Furthest Right

Occupied (2015-2017)

Production: TV2 Norge, Viaplay, Yellow Bird
18 episodes, two seasons, 2015-2017

Each episode of this show starts with the worst Anglo-Nordic musical collaboration ever created, a type of Louisiana country-blues honky tonk rock that clashes with the scenes of picturesque Norway and the intricate plots of heavy intrigue that make this show addictive.

The basic theory follows an advanced Lord of the Flies situation: much as happened in WW2, a superpower has invaded through infiltration, subversion, and the threat of their much larger army, putting tiny Norway with five million people at great risk.

Although this is a show of political intrigue, it follows more the format of a horror movie, as people try to (1) figure out that what is happening is really happening (2) discover that they must wake up and act and (3) slowly uncover how to defeat it.

In many ways, this show gives us the perfect metaphor for the failure of white people: so focused on what the System says is right, and how to advance their own careers, plus their own inner and social drama, that they cannot recognize reality even when it stares them in the face.

Tightly plotted, the show starts out slowly — the first four episodes are basically introduction and groundwork — but then rockets into a plotline advanced by impossibilities. Pathways are foreclosed, and characters work around them.

Even more unsettling are the scenes where characters have to face the fact that the institutions and opinions that they have relied on, including the State itself, are now corrupted and therefore, whatever they tell them is wrong and designed to kill them.

The series achieves a certain balance because every character graduates to the fate that should be waiting him. Smarter characters have better results, but also greater struggles; dishonest characters find themselves isolated and clueless.

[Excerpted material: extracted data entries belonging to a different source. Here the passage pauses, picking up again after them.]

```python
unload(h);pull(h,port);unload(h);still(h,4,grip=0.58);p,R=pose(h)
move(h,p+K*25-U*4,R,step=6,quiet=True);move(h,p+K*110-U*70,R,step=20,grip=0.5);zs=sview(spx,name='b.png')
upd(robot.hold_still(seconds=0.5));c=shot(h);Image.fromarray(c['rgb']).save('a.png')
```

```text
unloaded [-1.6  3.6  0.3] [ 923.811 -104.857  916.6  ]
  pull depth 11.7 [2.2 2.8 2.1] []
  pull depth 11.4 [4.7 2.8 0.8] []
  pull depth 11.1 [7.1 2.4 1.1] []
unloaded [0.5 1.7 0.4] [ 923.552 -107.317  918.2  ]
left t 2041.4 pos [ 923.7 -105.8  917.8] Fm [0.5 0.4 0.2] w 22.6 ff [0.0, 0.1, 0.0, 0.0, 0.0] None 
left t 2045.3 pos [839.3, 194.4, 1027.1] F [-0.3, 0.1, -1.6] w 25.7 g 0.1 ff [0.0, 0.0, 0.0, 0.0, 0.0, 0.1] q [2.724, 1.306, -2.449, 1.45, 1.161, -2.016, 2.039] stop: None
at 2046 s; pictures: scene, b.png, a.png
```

While at first much of this seems very politically correct, the same rule applies to that; characters are very real in the decisions they have made and the consequences of those that they inherit.

This show fails when it tries to be too “Hollywood,” but gets over most of that in the second half of the first season and spectacularly in the second. It is not full of car chases and sex scenes, but it will keep your attention with its serpentine twists and unexpected turns.